Before tuning codecs, ensure the sorting key aligns with access patterns and data distribution.


LowCardinality Often Delivers Larger Gains

For string columns with relatively few distinct values, LowCardinality frequently provides larger storage savings than codec experimentation.

Example:

country LowCardinality(String)

This approach stores values through dictionary encoding and can dramatically reduce storage requirements for dimensions such as:

  • Country codes
  • Event types
  • Device categories
  • Status values

Always evaluate LowCardinality before spending significant effort on string compression tuning.


Measuring Compression Efficiency

Compression decisions should be based on measured results rather than assumptions.

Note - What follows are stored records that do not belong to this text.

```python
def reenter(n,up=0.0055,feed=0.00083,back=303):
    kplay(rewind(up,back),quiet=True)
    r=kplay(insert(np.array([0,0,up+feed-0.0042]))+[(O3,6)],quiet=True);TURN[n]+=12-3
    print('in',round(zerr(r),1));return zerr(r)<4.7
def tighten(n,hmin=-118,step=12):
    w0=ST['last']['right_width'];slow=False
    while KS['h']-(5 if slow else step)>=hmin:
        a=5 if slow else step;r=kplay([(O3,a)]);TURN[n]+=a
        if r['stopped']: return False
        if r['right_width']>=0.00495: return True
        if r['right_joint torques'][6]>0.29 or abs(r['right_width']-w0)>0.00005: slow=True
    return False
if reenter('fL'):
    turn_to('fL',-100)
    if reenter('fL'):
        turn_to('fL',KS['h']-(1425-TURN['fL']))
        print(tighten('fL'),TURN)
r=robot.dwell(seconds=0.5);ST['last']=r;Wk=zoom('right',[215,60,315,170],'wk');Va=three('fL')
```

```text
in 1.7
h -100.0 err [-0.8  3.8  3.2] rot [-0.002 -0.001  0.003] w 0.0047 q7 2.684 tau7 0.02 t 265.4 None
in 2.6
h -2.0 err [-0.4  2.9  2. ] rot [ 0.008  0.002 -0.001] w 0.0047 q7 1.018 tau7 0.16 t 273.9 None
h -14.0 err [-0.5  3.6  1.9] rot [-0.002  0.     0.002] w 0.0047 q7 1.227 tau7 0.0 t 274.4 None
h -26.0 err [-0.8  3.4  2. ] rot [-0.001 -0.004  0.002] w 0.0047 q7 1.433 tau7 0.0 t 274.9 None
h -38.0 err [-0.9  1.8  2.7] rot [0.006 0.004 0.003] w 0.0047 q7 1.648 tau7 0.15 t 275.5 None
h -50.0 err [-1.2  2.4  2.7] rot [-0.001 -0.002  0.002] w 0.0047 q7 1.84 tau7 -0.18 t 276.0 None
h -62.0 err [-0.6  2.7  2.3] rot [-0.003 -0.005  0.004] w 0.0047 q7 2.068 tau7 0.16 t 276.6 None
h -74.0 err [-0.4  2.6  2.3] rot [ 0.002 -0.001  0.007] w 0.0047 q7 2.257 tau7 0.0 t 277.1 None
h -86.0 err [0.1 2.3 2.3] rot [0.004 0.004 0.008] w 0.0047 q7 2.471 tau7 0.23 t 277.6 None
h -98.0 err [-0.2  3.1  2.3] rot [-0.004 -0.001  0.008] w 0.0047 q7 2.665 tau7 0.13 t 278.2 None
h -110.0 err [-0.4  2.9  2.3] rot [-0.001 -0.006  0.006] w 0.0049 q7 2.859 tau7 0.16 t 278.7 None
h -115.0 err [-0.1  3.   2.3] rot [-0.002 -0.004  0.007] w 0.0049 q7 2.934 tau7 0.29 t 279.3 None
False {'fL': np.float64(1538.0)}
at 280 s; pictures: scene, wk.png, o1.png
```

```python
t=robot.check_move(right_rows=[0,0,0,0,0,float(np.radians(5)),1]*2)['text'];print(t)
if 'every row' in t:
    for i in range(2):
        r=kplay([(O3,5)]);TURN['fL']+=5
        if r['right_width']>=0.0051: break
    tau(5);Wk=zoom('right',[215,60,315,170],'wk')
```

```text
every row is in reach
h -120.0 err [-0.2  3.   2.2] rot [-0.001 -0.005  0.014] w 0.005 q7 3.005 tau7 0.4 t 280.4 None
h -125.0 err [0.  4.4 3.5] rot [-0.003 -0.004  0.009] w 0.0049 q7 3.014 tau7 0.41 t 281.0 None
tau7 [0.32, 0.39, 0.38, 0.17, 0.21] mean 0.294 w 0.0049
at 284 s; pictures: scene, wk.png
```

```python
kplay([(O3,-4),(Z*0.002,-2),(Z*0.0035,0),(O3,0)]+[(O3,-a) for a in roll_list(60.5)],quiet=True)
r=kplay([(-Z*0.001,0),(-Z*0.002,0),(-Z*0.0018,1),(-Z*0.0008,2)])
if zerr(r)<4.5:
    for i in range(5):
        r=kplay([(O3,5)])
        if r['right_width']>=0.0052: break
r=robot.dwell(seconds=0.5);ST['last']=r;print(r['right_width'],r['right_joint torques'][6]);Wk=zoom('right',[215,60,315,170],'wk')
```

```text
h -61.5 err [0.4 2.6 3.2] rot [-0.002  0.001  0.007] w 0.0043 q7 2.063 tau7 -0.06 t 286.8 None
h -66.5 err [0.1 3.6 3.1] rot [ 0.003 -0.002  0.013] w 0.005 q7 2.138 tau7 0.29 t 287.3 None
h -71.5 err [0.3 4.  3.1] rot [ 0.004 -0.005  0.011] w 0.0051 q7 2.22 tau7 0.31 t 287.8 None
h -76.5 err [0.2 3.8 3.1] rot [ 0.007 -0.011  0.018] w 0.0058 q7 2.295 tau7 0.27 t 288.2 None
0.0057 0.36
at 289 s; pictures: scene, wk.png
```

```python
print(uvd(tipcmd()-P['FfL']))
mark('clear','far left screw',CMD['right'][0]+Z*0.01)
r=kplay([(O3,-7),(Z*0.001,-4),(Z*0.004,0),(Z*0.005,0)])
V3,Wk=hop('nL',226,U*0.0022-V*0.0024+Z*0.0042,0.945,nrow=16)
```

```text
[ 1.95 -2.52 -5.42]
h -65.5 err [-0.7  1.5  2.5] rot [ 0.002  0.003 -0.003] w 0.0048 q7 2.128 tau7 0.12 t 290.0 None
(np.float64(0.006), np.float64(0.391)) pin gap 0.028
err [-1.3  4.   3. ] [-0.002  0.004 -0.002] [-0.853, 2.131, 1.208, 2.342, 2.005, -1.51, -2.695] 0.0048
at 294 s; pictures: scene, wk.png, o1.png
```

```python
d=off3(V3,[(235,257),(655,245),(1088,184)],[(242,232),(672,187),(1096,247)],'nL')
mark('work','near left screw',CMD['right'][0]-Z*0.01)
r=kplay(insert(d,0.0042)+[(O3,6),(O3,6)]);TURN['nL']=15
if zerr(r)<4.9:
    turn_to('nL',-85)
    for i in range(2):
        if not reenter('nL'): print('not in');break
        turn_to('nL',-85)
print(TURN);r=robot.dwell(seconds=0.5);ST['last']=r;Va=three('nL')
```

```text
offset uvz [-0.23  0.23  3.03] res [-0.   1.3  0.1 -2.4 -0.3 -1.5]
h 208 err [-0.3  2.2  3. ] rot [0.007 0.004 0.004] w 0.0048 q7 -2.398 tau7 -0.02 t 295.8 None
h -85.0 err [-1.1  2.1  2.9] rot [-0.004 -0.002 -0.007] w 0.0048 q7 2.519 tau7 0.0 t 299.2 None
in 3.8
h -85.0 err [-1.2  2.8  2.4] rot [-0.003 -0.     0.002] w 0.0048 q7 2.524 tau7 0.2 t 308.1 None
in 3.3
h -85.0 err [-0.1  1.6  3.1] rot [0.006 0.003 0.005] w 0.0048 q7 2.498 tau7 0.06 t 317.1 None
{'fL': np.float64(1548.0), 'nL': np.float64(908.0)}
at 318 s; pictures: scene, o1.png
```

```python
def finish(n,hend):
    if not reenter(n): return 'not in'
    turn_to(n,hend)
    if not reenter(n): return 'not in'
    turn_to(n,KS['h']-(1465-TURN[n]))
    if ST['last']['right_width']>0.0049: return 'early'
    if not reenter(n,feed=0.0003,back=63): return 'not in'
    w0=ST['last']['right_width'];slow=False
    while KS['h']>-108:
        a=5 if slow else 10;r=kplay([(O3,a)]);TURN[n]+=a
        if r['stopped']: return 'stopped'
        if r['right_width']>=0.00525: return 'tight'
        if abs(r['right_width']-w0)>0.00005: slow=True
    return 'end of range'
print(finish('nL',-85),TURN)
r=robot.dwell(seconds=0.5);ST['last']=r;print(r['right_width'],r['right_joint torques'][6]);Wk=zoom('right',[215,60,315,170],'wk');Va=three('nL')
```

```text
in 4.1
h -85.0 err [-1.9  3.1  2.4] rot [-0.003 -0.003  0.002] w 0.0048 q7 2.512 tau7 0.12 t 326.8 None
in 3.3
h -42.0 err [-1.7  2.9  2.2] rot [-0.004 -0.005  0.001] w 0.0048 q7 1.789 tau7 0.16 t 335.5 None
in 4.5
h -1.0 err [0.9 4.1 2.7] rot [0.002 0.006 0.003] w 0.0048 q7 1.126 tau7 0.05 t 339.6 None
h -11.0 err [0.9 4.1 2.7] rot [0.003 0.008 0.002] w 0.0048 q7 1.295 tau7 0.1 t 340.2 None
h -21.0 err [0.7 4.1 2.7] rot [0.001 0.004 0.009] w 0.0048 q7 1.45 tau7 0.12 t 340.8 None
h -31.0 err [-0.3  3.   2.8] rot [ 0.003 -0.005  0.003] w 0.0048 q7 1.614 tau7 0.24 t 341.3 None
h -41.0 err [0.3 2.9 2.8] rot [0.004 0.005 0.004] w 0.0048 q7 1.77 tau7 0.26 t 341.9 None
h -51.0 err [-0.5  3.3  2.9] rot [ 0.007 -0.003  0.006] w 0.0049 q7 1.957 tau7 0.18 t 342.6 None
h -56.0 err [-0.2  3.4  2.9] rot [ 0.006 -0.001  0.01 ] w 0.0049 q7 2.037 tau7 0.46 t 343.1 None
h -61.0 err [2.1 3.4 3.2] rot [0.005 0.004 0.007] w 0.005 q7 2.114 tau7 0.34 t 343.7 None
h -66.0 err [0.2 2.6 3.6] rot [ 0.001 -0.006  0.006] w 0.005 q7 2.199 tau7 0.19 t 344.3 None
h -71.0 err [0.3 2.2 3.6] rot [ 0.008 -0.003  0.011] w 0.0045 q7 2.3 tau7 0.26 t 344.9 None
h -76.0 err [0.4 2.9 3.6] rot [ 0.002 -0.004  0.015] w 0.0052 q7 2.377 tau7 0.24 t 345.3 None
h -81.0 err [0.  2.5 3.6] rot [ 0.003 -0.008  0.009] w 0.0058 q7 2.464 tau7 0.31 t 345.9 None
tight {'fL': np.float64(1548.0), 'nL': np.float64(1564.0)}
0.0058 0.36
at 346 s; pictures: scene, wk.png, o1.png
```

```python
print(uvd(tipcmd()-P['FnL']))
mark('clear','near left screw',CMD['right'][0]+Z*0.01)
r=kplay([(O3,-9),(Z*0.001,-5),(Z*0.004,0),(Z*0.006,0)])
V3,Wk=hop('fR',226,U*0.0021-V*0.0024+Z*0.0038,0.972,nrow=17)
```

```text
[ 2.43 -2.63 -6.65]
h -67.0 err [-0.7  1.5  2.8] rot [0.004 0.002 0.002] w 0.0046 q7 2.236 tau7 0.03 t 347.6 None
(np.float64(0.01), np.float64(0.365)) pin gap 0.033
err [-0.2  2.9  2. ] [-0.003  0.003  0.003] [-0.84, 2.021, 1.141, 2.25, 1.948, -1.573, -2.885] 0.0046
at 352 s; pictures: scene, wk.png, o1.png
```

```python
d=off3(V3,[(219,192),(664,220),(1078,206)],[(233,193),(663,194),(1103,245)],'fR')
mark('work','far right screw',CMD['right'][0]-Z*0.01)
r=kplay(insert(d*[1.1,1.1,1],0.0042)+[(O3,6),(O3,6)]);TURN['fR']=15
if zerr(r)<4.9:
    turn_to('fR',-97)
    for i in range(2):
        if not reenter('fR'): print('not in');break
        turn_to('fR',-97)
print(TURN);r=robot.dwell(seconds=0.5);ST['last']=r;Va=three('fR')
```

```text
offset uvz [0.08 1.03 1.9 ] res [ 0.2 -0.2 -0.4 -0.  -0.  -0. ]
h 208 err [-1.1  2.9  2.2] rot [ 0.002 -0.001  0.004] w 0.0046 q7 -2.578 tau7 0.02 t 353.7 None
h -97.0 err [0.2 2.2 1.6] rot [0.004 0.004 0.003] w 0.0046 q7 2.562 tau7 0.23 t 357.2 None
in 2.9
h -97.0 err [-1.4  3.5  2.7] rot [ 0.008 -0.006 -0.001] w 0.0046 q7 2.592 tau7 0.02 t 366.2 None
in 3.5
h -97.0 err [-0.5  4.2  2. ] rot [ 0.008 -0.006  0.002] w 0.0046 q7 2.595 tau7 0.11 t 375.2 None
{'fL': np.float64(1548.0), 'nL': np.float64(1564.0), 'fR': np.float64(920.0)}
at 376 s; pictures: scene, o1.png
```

ClickHouse exposes compression statistics through system tables.

Example:

SELECT
    column,
    formatReadableSize(sum(data_uncompressed_bytes)) AS uncompressed,
    formatReadableSize(sum(data_compressed_bytes)) AS compressed,
    round(
        sum(data_uncompressed_bytes) /
        sum(data_compressed_bytes),
        2
    ) AS compression_ratio
FROM system.parts_columns
WHERE table = 'events'
GROUP BY column
ORDER BY compression_ratio DESC;

This allows engineers to identify:

  • Highly compressible columns
  • Ineffective codec selections
  • Opportunities for storage optimization

Practical Starting Points

While every workload is different, the following combinations are commonly effective:

Sequential Integer IDs

CODEC(Delta, ZSTD)

Useful when values increase predictably.


Regularly Spaced Timestamps

CODEC(DoubleDelta, ZSTD)

Particularly effective when intervals are consistent.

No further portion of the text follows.